Intel names markets set to drive growth

Vendor puts faith in mobile, home computing and enterprise refreshes

Chip giant Intel wants to double sales through resellers by 2007 and has pinpointed the growth markets to help it achieve its bullish aims.

Intel's figures show UK channel sales are already rising by 16 per cent year-on-year. The vendor said mobile computing and the server market are the strongest growth drivers, with sales growing by 20 per cent for servers and 40 per cent for mobile devices through VARs year-on-year.

Other key growth areas, Intel has said, are digital home computing and enterprise IT equipment refreshes.

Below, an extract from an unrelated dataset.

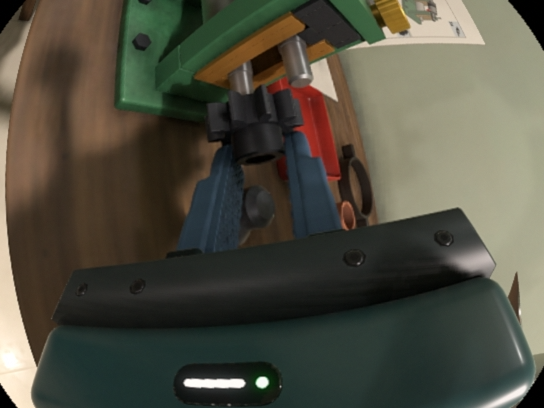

The firm has also expanded its reseller network worldwide to include 20 new countries, mainly in eastern Europe and Asia. The company currently has 150,000 resellers worldwide.

"We want to double sales through the channel by 2007," Willy Agatstein, reseller products group general manager at Intel, told CRN at Intel's European Solutions Summit in Madrid.

"It's a challenge we believe we can fulfil. The opportunity is there, the people are there and the growth pattern is there."

Alastair Edwards, senior analyst at Canalys, said: "That's very ambitious indeed.

"Intel's attempts to build channels in Russia in the past weren't that successful; they fizzled out. Eastern Europe and the enlargement of the European Union could be a growth factor, but AMD has recently started signing Intel's eastern European distributors and is being very aggressive."

Intel is hoping to achieve its bullish growth predictions by leveraging its growth markets. Within the mobile space Intel said it will be increasing the range and functions of the Centrino platform, and in 2006 the first wireless broadband WiMax chipsets are scheduled to come to market.

Intel's digital home concept is another potential growth area. "It's a new opportunity (for resellers) to expand and for others that are not selling to consumers to get into that. It's also an opportunity for systems integrators to be in a business they are not in today," said Agatstein.

In the enterprise sector Intel will be shipping a greater variety of server components and quieter chassis to system builders and VARs. The firm said system refresh cycles will drive these.

"We are already starting to see refresh now," said Mike Kinsell, sales director for storage servers at Intel distributor Hammer.

"SMEs have been the most difficult market. People have hung on to old machines. It's changing now; there's a lot of optimism."